In August, the Gates Foundation and the United Kingdom's Foreign, Commonwealth and Development Office awarded a $2.83 million grant to Legume Technology, a British biotech company. According to AgFunderNews, with the increased funding, the company hopes to offer farmers in Africa a safe, affordable method of improving soil fertility and crop health.
Over the years, the overall soil fertility in Africa has worsened, largely due to the overuse of chemical fertilizers, which have increased acidification.
To combat that problem, Legume Technology has spent the last two decades developing bacterial and fungal microbial biofertilizers that can capture nitrogen from the air and keep it in the dirt for the crops to suck up — essentially creating natural alternatives to chemical fertilizers.
Part of the company's new initiative is to overhaul its packaging, creating smaller packages of biofertilizers for more small-scale farmers.

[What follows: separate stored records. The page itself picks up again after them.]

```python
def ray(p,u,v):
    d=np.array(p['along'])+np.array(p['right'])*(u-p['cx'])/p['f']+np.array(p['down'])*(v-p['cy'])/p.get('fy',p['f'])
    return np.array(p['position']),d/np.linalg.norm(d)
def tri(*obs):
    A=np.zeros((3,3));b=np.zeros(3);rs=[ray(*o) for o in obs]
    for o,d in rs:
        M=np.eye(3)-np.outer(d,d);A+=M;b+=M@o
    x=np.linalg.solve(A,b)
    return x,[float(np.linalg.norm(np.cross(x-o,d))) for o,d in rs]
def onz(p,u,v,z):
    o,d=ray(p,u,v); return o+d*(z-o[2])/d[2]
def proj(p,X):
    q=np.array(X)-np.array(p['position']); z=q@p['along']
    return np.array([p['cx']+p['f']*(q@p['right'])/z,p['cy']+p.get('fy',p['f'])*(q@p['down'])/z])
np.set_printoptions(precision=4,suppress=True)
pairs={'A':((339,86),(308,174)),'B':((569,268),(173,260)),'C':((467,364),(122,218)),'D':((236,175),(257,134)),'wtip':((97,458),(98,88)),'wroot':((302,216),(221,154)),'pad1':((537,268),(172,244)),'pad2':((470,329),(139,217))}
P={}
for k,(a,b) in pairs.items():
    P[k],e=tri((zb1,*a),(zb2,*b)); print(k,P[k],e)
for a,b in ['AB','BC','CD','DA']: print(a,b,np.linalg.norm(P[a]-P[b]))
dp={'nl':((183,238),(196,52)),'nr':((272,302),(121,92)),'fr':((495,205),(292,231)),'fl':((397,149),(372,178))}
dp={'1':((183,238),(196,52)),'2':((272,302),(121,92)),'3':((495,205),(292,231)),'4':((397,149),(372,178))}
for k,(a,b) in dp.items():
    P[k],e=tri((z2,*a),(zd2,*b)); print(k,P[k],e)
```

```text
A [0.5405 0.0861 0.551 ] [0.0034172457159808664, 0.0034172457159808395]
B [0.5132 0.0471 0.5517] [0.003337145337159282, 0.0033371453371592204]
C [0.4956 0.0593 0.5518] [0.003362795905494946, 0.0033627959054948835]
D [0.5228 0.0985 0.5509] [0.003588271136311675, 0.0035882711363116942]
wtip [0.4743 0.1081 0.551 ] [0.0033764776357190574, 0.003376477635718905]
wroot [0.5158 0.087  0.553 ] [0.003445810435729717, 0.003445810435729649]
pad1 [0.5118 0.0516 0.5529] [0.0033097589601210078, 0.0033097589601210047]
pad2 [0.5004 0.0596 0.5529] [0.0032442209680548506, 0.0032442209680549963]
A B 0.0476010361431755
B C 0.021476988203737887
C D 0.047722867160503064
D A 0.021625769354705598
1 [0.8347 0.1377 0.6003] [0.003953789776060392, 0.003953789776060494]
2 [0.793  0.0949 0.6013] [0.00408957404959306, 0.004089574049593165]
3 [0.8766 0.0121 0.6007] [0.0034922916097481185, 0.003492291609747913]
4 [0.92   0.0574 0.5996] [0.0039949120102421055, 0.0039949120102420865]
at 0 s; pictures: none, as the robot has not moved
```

"Within that small bag will be a microbe that has the power to transform the lives of millions of African smallholders by making their crops grow bigger and better, with more productive harvests, without any environmental side effects," said Bruce Knight, a trained microbiologist who co-founded Legume Technology and serves as its managing director.
In recent years, farmers have found it increasingly difficult to maintain crop yields. This is mainly because our planet is overheating due to air pollution from burning dirty energy sources.
The overheating has caused shifting climate conditions and unpredictable extreme weather events, which have combined to make some regions inhospitable to crops that traditionally grow there.
As such, it has become more important to have new technologies that make it easier for farmers to grow crops and ensure food supplies — and to be able to do so without relying on chemical fertilizers. Fertilizers have been shown to come with several downstream side effects that degrade ecosystem health over time.
"Biologicals are the future of agricultural productivity," Knight told AgFunderNews.